CHOOSE YOUR OWN RADIATION ADVENTURE – Surprise Positrons

For this scenario, count your blessings that they bothered to call you at all. SURPRISE ACCELERATOR is the worst kind of accelerator. I wish I could say this has never happened in my career. But you already knew this one existed. It’s the modification that’s the problem.

[The fourth in an ongoing series of my compiled explainers for my CHOOSE YOUR OWN RADIATION ADVENTURE quizzes. There’s never really a right answer but some might work out better under the constraints of the scenario. It’s like poetry, really.]

At the most basic level, an accelerator is a machine that makes charged particles go much faster. Everything beyond that is just getting fancy and going faster in highly esoteric ways. The machine doesn’t particularly care what particles you put in it; it just makes them go fast. Because your client isn’t technically inept, they were wise enough to make the changes that reversed the polarity to turn an electron accelerating machine into a positron accelerating one. Otherwise, it would’ve just thrown the positrons right back at the ion source. But it VERY MUCH MATTERS what’s at the business end of the accelerator. Because your beam line must come to an end and your fast particles are going to have to smack into something. Hopefully your intended target, but that’s why you build a backstop for the ones that miss. 
And because you’re working with positrons here, that means it’s time to worry about matter-antimatter annihilation radiation reactions. Your positron is going to go away and in its wake it’s going to give you two 511keV gamma photons moving in equal and opposite directions. But unless your research is on accelerator technology development, the whole point of having an accelerator is to make charged particles go fast to get nuclear reactions. The resulting gammas from the VERY short lived things in your target tend to be a lot more energetic than 511keV. If you’ve built your backstop and target cave right, they should take care of all those pesky annihilation gammas. The positron interactions in the ion sources and the accelerator are going to be a pittance of dose contribution compared to the x-rays from the accelerator itself. 
Of course, those are your intended reactions. If your accelerator is operating at a high enough energy, you can start causing incidental activation of materials, like those stainless steel screws slowly growing more and more Co-60 over time. If your accelerator was built with this in mind for the interactions from using electrons and now you’ve swapped to positrons, all your dose and activation calcs that you submitted for registration & permitting of the accelerator go out the window. Luckily, the different activations don’t deviate too badly from a safety point of view, but all the documentation is now wrongwrongWRONG. If your accelerator is licensed for isotope production, say radiopharmaceuticals, you just invalidated your permit to operate. That is, from a business point of view, extremely bad. But an accelerator that’s shut down until they can put it back the way it was so that it matches the paperwork again (they better be able to do that) or you can get new paperwork approved (may take months) is very safe indeed. 

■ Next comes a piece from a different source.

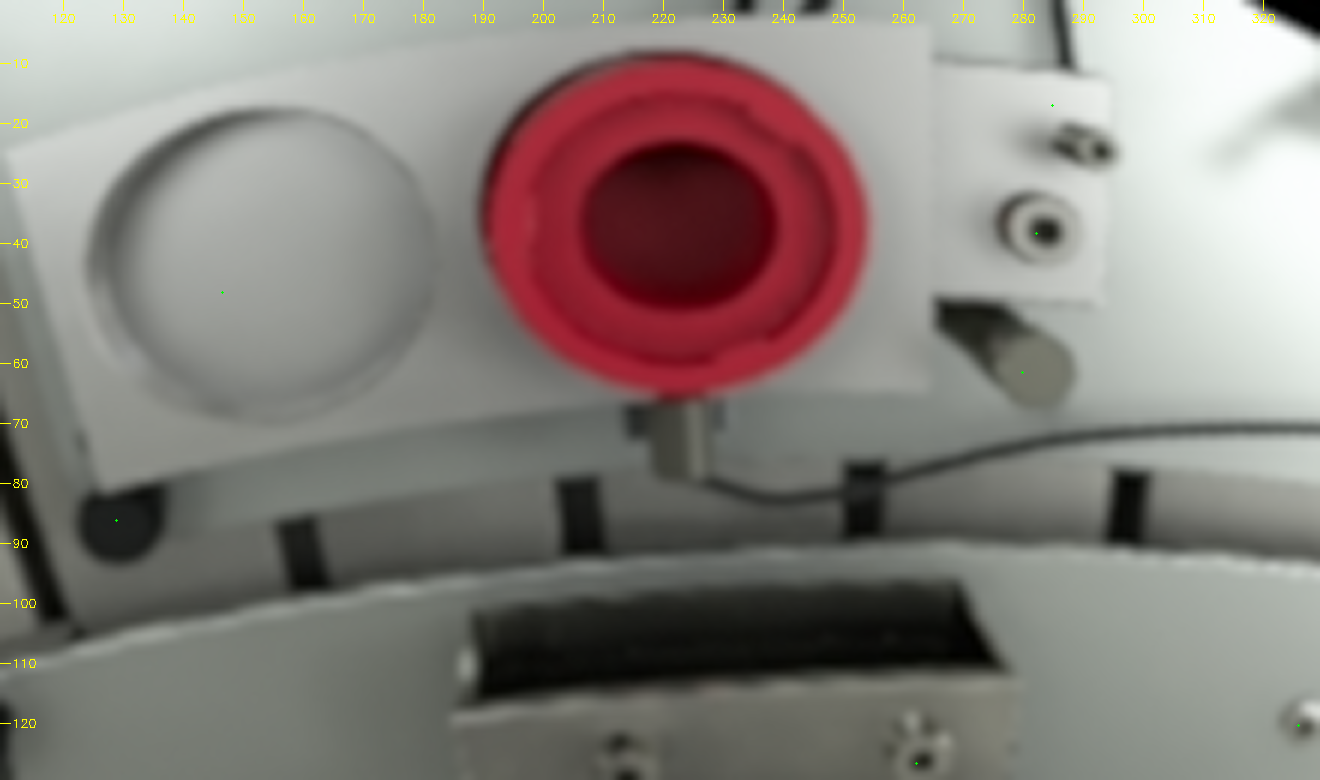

Which brings us to the most important question several of you identified that you’ll be asking. “Where did you get a positron ion source large enough for this? Howwwwww???” If you’re lucky, it’s one you know about that they’ve installed into the accelerator. To have enough positrons to make a decent current ion source, you’re going to need an isotope with a half-life long enough to build with. Because there aren’t all that many positron emitters like that, this means your ion source is probably a big pile of Na-22. While Na-22 is a positron emitter with a ~2.5yr half-life that you can utilize, it is also a VERY potent gamma emitter, especially when you get enough of it together to think of it as a positron source instead. Usually, ion sources for accelerators just make a lot of soft (low energy) x-rays as you generate plasmas to throw down the line. Soft enough that the ion sources are typically self-shielding. This is *NOT* the case for a GBq Na-22 source. You need some lead, stat. Lots of it.

Also, as you may have noted Na-22 is sodium. Working with sodium is *messy*. Once you’ve finished building a lead cave for the ion source, it’s time to survey everything and everyone to determine exactly how much Na-22 they spread all over the place while building this. 

In the events that partially inspired this scenario, a researcher had a large Na-22 source as part of their lab’s inventory. But they were retiring and put out the word that they’d like to give this source and a lot of vacuum system gear away to a good home. This is the classic “If someone wants it, then it isn’t waste” gambit to avoid decon and disposal fees, but that’s a rant for another time. And so, a very large Na-22 source, in NaCl chemical form, showed up and got put in the extra beefy source safe. Even with the tungsten walls, counting experiments everywhere in the entire building began to show the fingerprint Na-22 gamma line. 

I’m happy to say that they called before trying to reconfigure the accelerator. This was because they were stymied trying to figure out a way to build the ion source safely. Their first attempt resulted in a contamination incident and everything got put away with a harrumph. But it’s cool, they’ve got a decade and change to figure it out before that source dies away too much to be useful. Also, they added a lot more lead around the safe to be better neighbors.